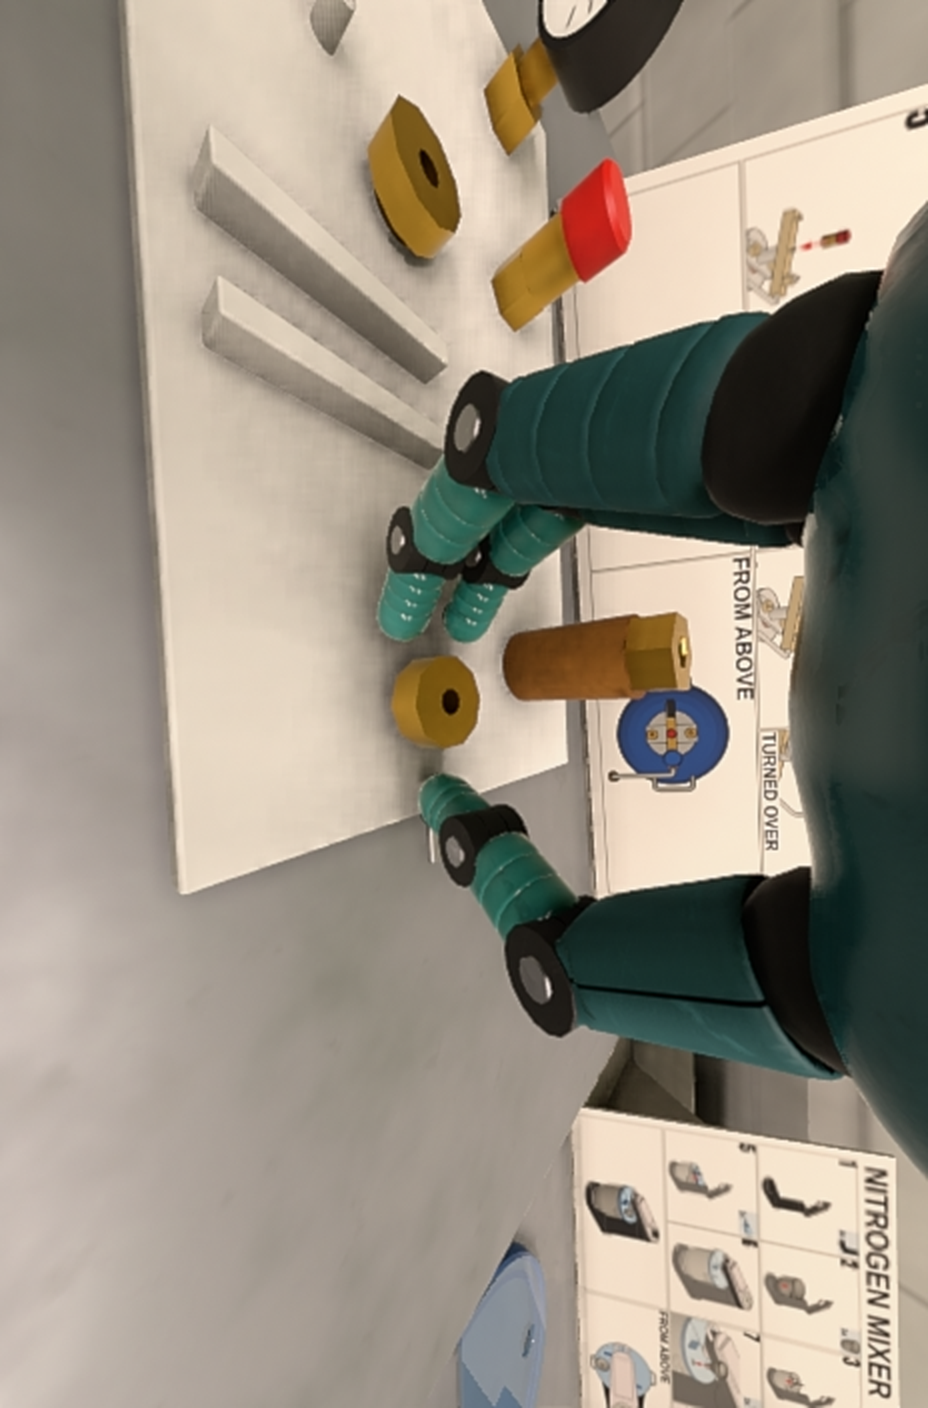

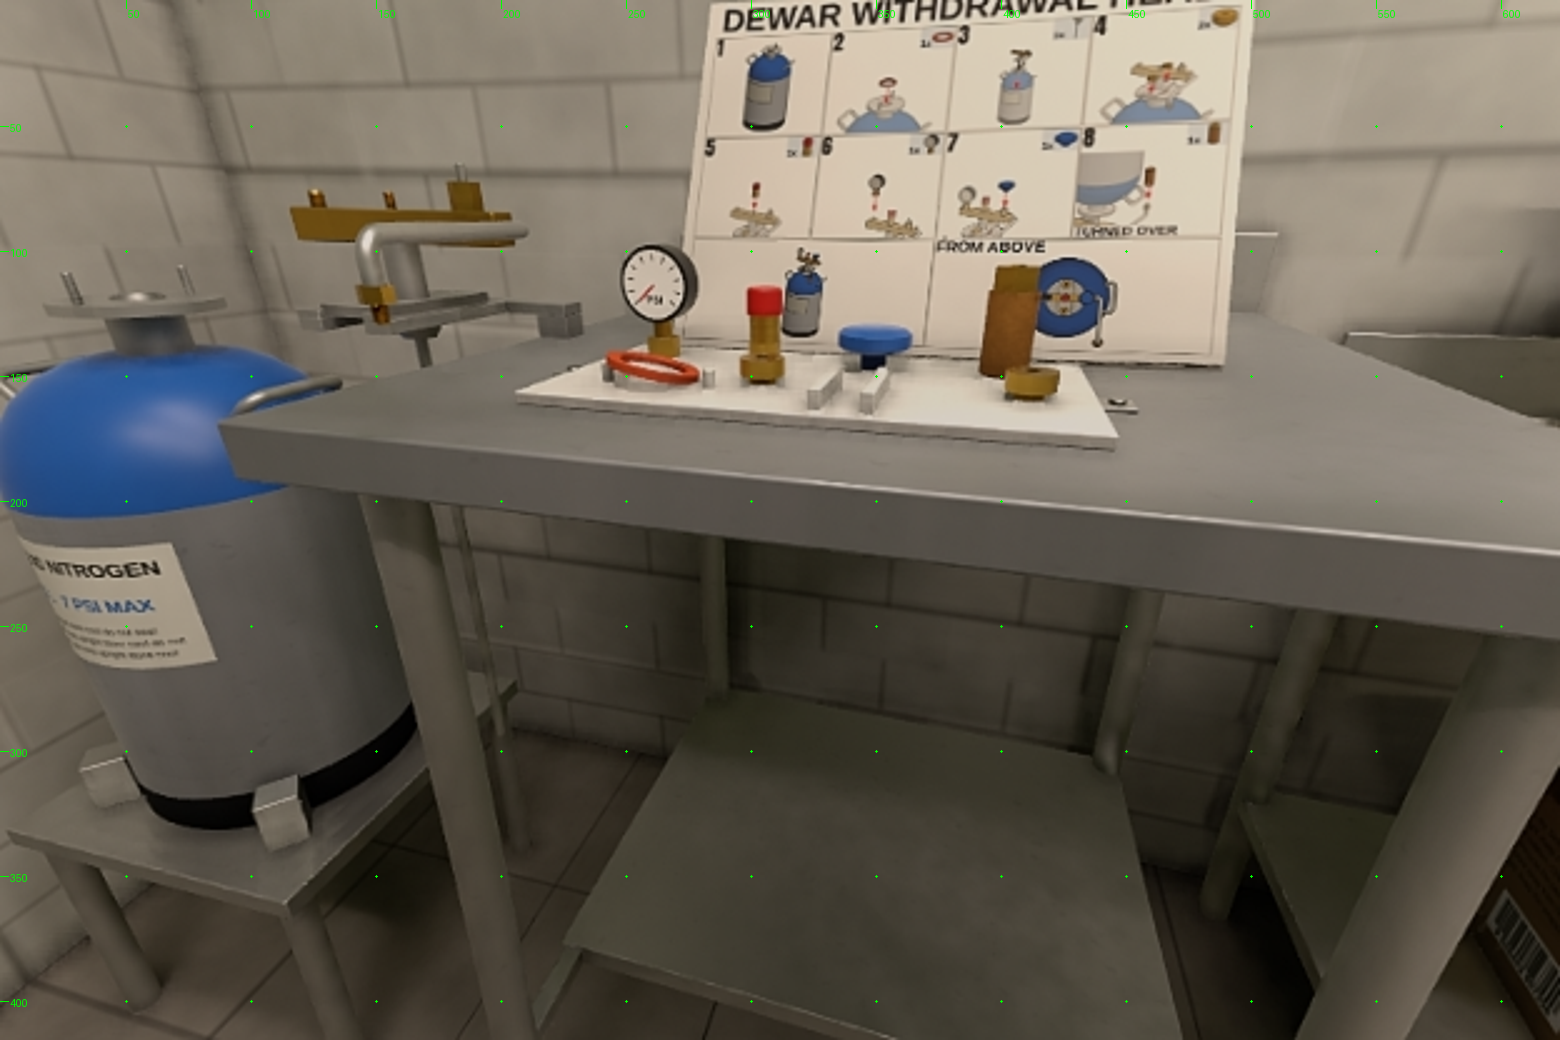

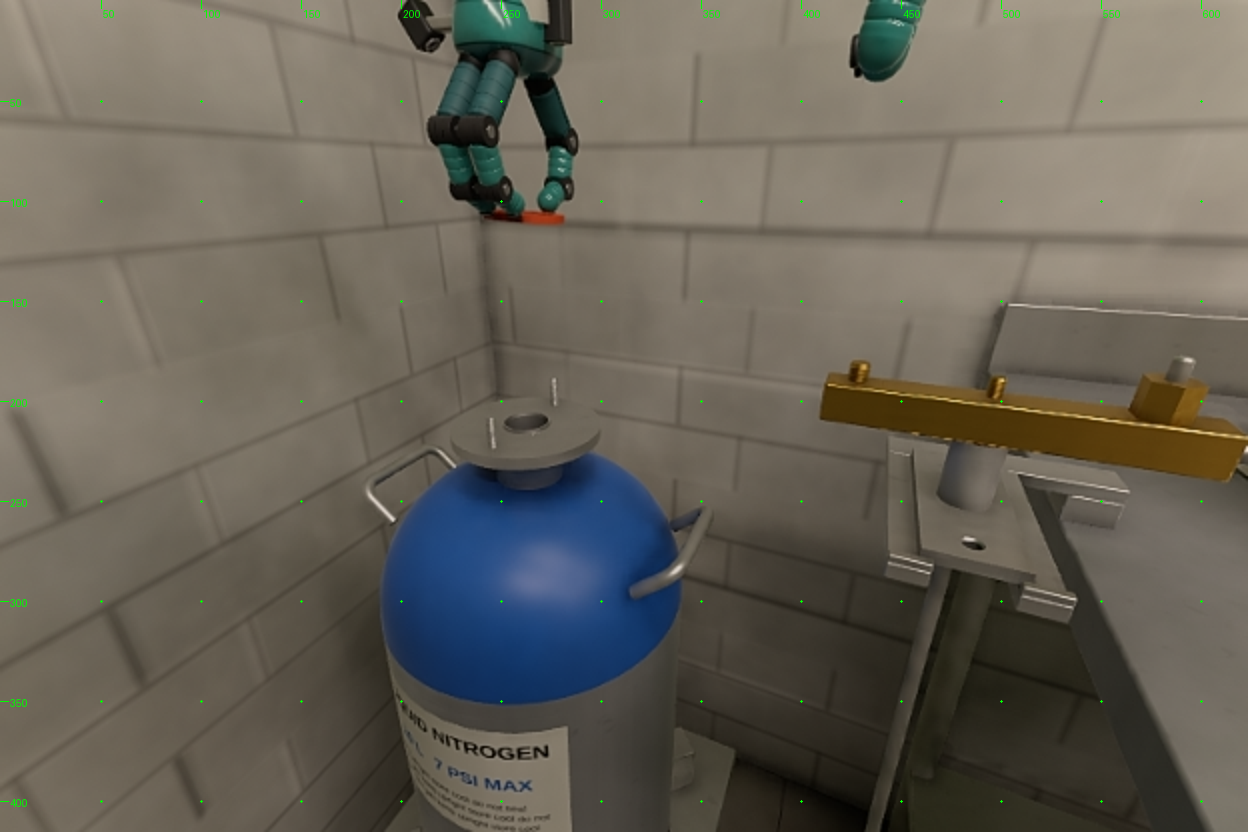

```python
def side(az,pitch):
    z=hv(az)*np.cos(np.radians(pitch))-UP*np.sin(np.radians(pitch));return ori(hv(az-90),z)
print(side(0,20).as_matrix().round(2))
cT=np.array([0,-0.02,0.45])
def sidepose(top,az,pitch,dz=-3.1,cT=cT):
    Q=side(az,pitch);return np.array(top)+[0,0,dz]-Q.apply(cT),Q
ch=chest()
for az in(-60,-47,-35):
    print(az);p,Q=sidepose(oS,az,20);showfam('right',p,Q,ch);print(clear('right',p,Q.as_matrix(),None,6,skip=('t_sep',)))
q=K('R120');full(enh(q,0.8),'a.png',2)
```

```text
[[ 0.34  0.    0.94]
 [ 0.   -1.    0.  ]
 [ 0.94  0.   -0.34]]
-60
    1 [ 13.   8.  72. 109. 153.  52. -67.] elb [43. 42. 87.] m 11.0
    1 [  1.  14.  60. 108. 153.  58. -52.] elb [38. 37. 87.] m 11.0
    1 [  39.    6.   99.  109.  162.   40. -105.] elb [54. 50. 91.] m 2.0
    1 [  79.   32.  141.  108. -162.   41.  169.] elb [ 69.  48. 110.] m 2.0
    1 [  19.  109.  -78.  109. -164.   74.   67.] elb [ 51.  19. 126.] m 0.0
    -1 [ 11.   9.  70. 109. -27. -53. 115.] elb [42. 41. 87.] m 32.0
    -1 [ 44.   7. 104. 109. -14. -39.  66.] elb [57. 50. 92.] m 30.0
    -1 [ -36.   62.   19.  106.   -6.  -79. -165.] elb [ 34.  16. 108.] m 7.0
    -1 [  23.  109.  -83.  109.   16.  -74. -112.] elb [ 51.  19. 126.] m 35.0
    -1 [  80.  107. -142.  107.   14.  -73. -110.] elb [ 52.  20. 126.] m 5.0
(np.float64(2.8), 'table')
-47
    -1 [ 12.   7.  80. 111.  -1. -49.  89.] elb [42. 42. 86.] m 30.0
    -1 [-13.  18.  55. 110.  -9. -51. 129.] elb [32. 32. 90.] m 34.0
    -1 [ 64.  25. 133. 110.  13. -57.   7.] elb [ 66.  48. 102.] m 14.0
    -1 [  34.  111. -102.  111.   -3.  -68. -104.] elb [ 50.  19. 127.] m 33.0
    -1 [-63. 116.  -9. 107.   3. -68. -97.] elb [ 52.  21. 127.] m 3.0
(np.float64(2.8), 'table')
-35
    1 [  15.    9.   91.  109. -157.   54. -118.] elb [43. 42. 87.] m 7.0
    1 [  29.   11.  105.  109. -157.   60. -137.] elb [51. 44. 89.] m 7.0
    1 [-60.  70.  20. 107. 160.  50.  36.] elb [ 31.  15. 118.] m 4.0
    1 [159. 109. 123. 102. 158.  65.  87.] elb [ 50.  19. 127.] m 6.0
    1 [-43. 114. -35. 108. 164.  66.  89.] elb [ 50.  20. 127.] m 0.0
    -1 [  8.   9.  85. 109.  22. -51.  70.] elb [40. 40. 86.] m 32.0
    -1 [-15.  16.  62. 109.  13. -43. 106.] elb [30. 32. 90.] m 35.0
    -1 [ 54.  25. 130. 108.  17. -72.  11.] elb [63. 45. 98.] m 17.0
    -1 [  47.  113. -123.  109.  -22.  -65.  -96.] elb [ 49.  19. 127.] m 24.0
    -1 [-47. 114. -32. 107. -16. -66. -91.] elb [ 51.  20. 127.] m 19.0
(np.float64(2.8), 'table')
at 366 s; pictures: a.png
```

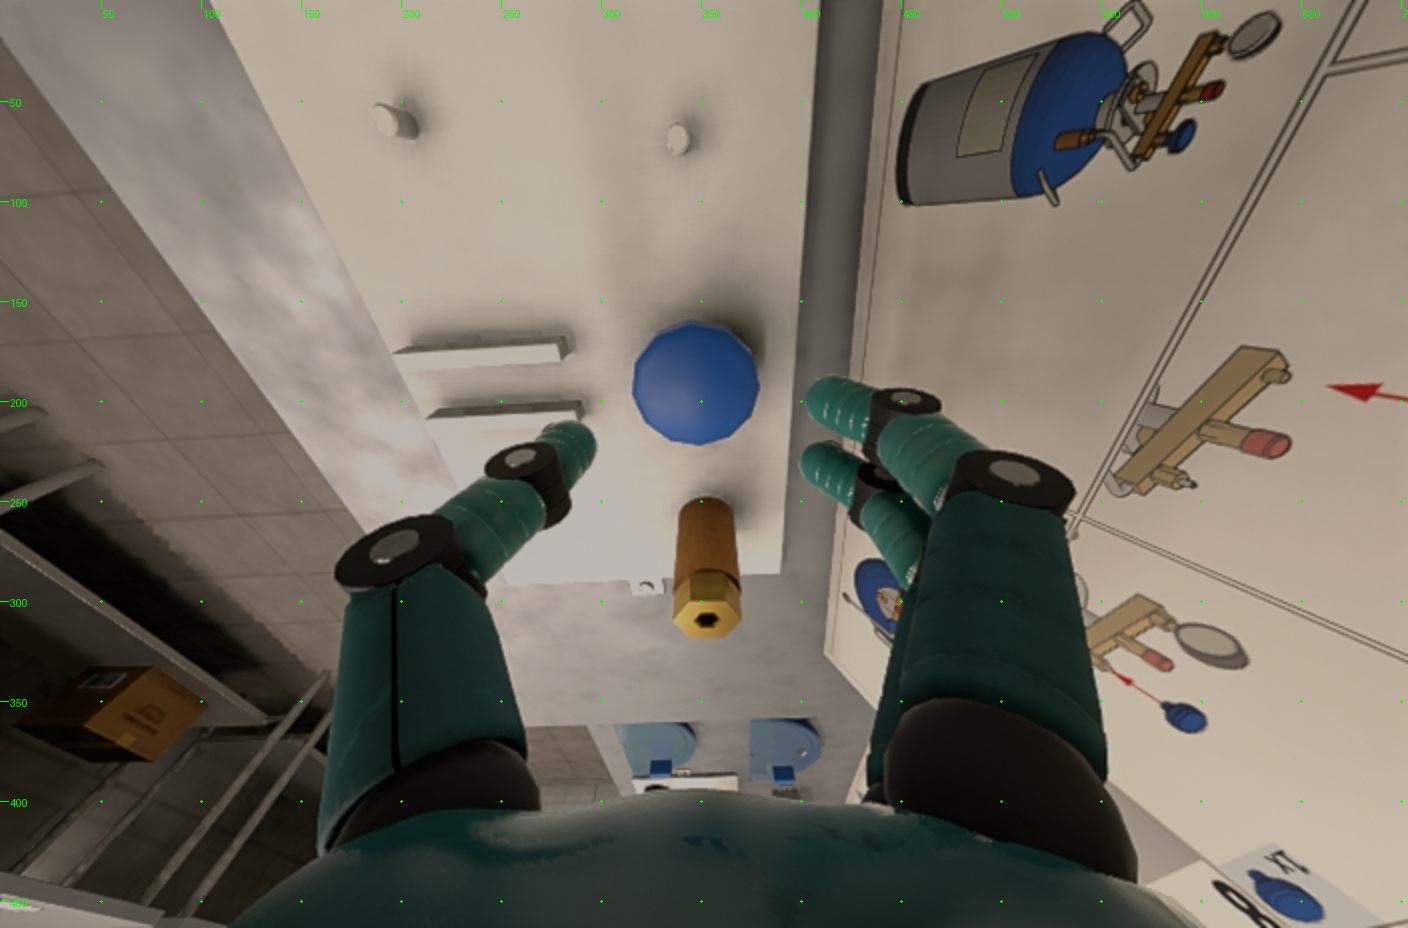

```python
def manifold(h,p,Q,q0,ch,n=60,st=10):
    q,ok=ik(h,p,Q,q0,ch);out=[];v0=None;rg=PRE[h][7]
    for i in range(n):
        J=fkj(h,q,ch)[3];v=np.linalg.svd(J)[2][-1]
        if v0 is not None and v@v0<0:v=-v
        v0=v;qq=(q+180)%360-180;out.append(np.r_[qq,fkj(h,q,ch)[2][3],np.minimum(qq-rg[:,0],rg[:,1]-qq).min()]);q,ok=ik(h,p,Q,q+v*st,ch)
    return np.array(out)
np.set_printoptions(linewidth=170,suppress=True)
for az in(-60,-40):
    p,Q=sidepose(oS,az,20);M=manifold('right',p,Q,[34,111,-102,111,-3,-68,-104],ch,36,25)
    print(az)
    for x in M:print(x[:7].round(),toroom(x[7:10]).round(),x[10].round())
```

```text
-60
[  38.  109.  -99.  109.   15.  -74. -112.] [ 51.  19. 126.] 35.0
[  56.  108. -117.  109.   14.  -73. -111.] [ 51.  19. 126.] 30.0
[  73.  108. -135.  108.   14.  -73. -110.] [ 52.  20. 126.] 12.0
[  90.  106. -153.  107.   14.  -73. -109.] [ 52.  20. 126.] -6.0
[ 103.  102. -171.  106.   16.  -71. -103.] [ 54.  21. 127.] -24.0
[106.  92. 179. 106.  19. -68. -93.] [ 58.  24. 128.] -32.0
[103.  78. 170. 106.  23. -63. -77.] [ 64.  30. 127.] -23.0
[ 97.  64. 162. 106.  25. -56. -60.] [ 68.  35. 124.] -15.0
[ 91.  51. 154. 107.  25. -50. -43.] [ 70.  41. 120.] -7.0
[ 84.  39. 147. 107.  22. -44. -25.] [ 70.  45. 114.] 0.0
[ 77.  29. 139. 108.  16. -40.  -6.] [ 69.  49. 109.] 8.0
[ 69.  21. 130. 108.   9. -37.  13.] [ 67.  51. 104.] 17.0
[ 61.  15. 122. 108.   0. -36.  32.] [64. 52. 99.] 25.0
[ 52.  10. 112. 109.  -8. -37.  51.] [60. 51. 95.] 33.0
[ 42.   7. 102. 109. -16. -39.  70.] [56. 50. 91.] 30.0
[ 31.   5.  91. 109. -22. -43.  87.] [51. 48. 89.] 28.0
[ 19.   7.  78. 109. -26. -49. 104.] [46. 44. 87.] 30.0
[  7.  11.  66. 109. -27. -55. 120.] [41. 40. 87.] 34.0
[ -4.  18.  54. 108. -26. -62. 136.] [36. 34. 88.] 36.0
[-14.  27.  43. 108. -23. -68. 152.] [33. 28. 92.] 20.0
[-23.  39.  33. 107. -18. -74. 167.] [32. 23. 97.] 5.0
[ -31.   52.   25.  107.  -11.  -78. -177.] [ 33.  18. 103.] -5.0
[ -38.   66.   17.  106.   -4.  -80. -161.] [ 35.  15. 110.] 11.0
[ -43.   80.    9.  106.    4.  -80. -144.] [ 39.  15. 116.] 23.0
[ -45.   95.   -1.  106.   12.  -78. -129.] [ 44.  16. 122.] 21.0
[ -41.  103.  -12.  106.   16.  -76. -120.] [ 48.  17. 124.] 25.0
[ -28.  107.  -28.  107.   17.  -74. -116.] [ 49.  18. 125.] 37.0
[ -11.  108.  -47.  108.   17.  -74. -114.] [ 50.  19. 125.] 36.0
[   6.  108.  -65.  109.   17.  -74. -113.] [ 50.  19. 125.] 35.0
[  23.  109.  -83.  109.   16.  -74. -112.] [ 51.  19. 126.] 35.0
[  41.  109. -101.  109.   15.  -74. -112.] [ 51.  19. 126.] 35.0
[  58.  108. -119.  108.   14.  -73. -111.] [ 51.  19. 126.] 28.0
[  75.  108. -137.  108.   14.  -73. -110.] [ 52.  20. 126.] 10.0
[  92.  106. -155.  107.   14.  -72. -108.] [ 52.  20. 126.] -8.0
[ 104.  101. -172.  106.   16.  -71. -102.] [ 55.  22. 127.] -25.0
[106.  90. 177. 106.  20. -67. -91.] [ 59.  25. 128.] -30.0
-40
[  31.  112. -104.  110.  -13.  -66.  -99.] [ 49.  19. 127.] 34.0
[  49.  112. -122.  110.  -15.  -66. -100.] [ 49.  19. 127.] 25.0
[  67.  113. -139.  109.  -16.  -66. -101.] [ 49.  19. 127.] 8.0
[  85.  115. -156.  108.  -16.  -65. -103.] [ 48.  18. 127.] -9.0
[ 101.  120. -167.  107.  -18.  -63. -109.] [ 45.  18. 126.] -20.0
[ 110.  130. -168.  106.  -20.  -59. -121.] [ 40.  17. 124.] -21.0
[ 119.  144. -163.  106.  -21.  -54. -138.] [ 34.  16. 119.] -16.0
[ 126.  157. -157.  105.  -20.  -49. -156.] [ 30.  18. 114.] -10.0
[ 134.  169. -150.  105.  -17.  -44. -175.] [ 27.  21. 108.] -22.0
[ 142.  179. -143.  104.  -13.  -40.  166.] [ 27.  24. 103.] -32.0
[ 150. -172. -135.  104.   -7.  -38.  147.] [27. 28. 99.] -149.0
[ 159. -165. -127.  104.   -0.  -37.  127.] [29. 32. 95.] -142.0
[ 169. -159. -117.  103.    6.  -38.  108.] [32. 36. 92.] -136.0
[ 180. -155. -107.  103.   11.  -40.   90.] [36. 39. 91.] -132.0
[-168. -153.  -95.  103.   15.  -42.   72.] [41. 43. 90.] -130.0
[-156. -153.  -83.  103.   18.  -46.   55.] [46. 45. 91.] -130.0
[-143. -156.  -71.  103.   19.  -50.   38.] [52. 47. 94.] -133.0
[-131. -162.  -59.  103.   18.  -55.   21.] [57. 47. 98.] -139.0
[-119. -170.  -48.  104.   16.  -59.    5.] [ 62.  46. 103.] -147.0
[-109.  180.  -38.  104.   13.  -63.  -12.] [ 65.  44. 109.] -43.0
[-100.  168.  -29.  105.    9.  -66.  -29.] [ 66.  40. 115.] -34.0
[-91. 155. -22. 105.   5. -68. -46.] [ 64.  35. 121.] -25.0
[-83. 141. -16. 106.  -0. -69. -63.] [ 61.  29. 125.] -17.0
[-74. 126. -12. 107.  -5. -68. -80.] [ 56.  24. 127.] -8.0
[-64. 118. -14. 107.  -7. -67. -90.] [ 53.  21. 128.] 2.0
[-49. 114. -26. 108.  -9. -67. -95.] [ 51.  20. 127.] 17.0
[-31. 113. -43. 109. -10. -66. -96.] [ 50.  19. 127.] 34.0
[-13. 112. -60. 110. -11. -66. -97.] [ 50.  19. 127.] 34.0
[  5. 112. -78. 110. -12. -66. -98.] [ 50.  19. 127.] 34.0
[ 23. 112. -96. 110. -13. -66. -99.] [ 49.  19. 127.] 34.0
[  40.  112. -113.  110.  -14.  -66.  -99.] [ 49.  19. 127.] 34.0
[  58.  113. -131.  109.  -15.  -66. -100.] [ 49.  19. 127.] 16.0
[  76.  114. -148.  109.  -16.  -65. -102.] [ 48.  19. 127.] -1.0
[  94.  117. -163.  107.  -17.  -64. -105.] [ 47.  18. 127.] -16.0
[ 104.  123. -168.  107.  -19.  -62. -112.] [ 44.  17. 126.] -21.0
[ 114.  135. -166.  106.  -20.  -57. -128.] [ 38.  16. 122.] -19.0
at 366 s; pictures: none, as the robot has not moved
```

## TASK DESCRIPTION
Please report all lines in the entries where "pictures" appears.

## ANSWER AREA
at 366 s; pictures: a.png
at 366 s; pictures: none, as the robot has not moved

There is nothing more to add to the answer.